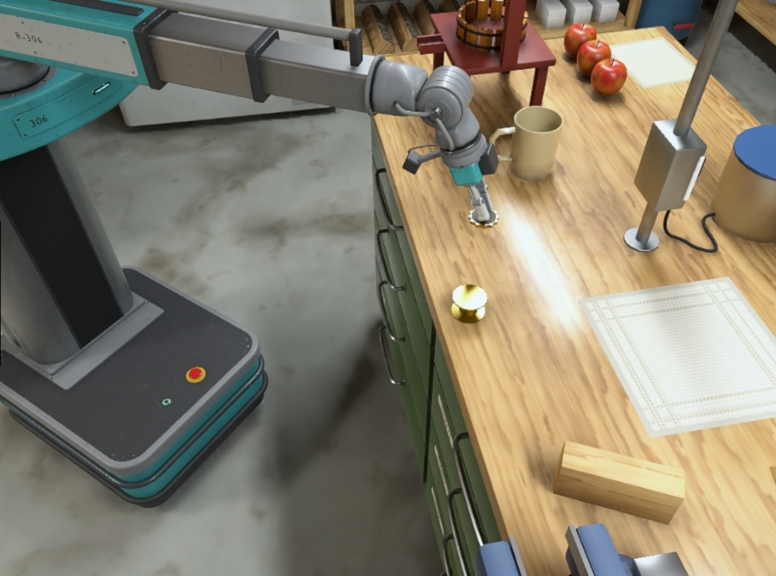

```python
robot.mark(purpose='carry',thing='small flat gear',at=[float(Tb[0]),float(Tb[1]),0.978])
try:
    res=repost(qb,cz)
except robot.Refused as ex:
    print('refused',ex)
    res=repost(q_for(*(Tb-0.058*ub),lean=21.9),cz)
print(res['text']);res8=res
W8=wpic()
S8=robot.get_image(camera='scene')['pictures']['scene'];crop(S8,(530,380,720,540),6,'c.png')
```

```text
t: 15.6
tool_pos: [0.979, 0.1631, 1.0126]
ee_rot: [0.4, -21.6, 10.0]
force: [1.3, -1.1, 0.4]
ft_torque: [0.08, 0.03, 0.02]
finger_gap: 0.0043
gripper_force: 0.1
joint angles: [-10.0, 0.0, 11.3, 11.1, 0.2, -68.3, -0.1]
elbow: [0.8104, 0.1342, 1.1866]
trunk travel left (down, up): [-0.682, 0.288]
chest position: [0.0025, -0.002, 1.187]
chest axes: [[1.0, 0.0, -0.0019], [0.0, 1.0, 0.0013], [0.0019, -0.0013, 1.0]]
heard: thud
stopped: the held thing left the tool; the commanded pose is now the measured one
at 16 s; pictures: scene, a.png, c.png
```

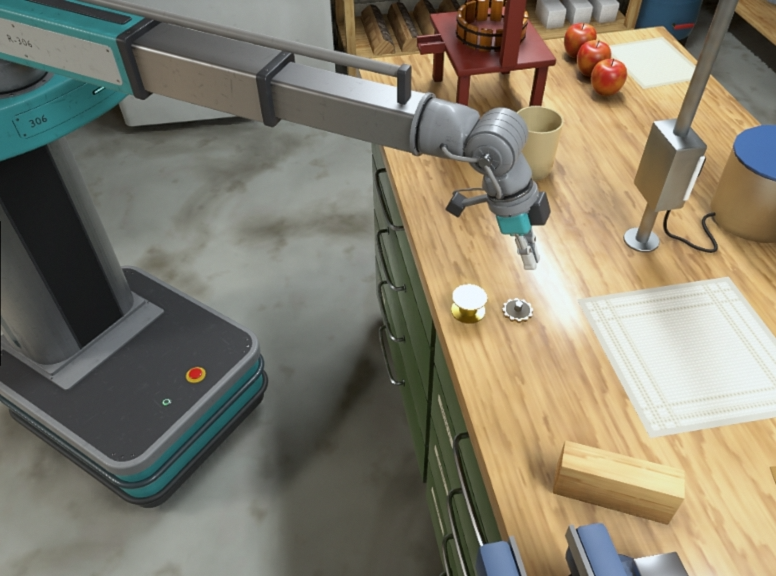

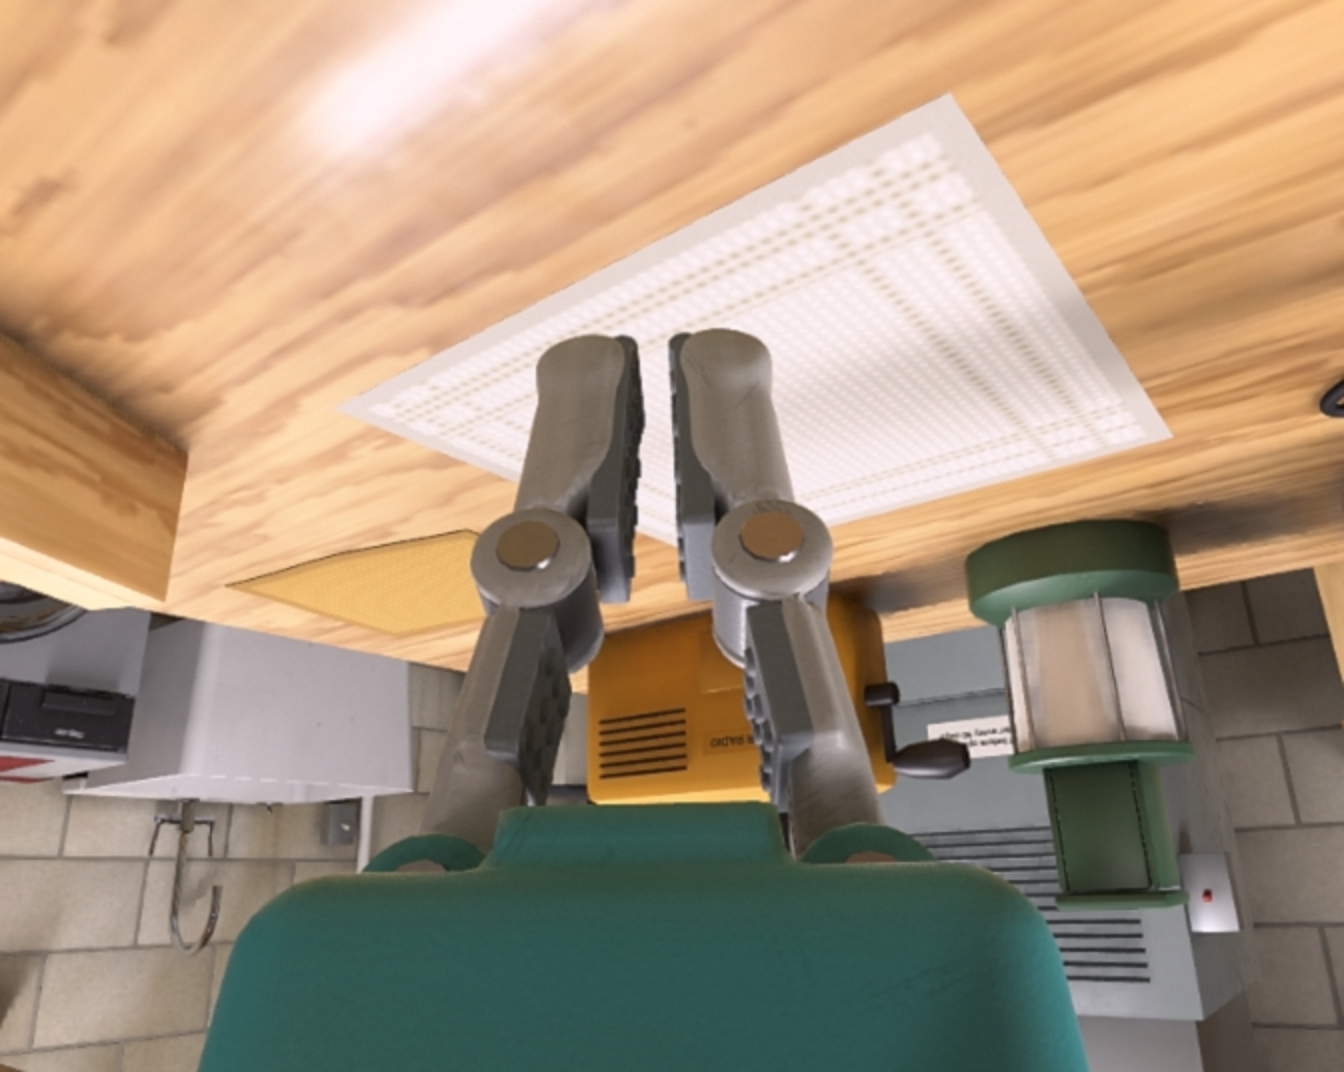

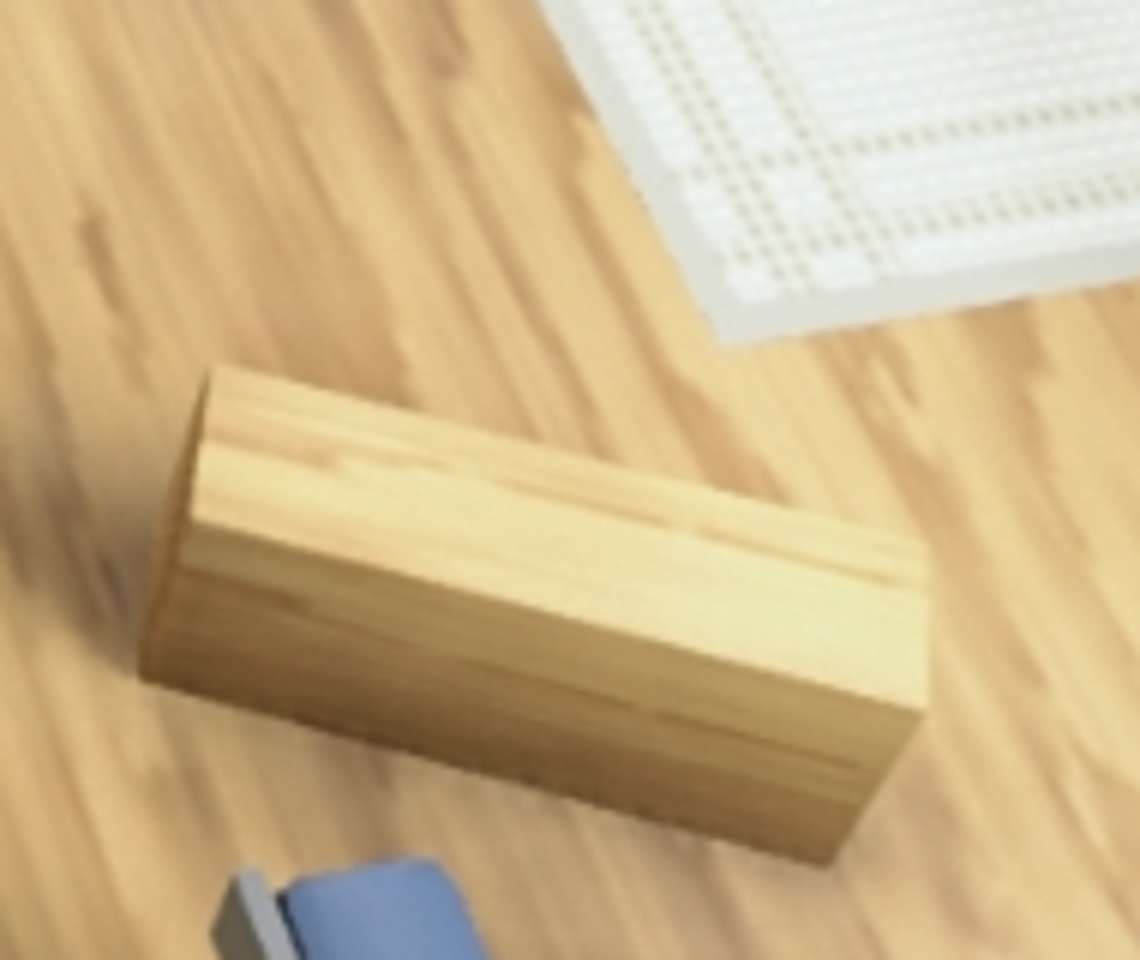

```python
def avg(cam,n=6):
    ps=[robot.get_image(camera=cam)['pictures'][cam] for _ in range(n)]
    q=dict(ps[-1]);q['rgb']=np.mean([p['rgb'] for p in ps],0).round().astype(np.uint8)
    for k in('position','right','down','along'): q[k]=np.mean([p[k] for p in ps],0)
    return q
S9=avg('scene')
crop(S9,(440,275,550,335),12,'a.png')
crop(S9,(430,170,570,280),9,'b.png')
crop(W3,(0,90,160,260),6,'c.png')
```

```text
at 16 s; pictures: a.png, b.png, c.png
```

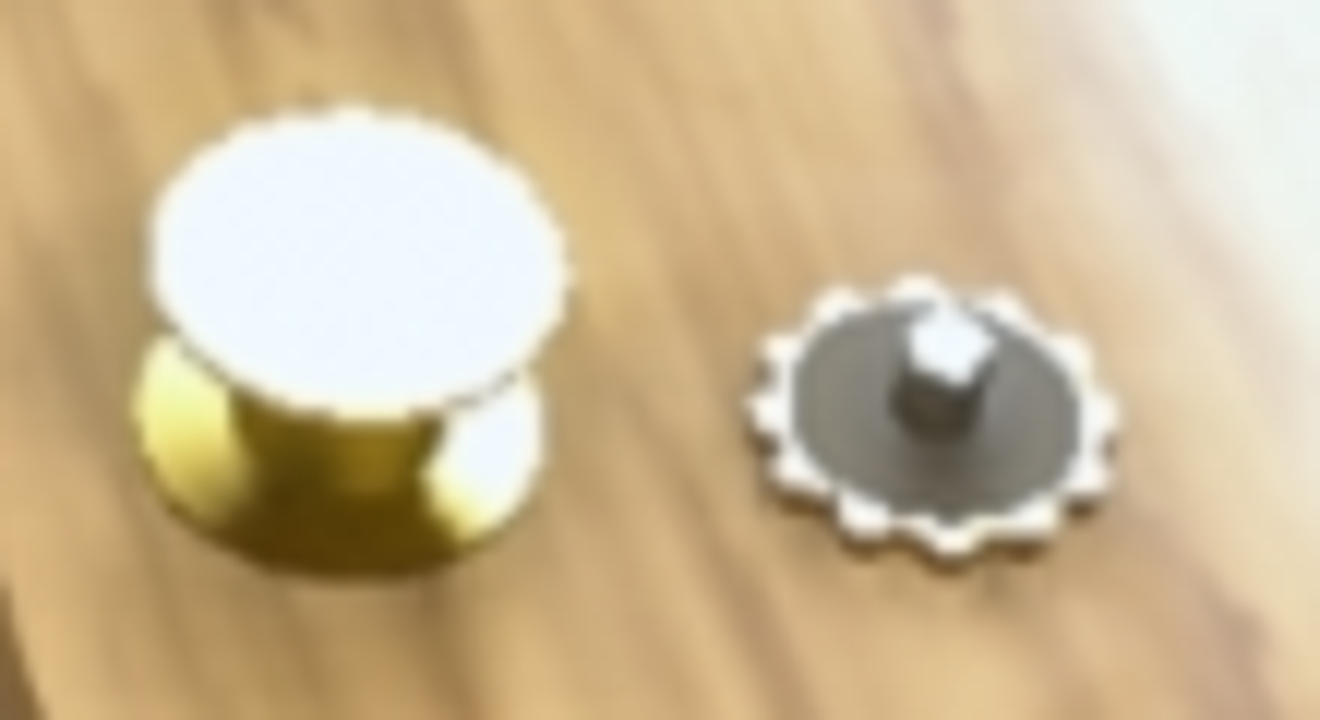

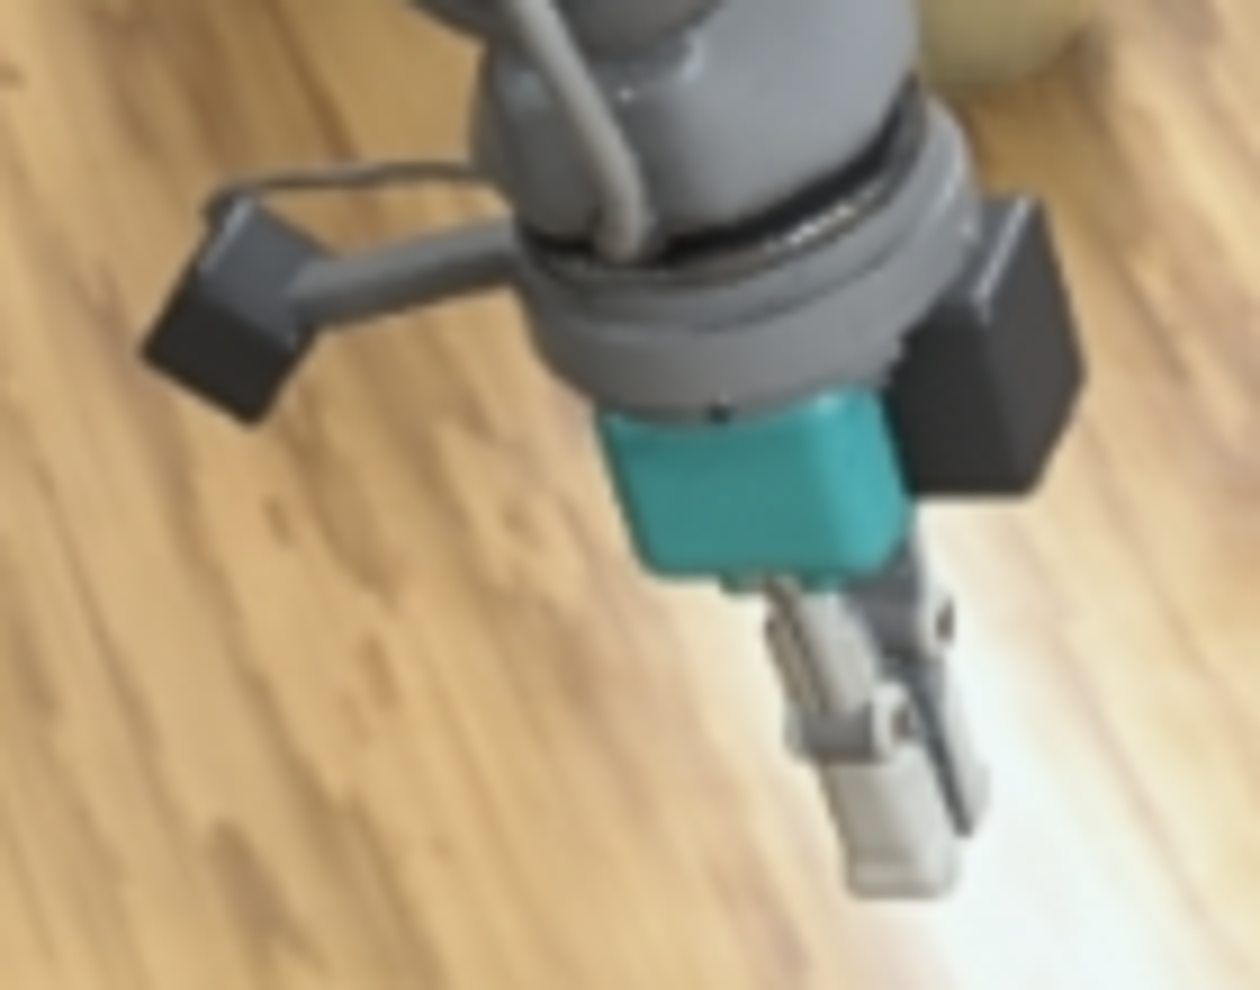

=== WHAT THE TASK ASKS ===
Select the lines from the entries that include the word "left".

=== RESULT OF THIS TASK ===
trunk travel left (down, up): [-0.682, 0.288]
stopped: the held thing left the tool; the commanded pose is now the measured one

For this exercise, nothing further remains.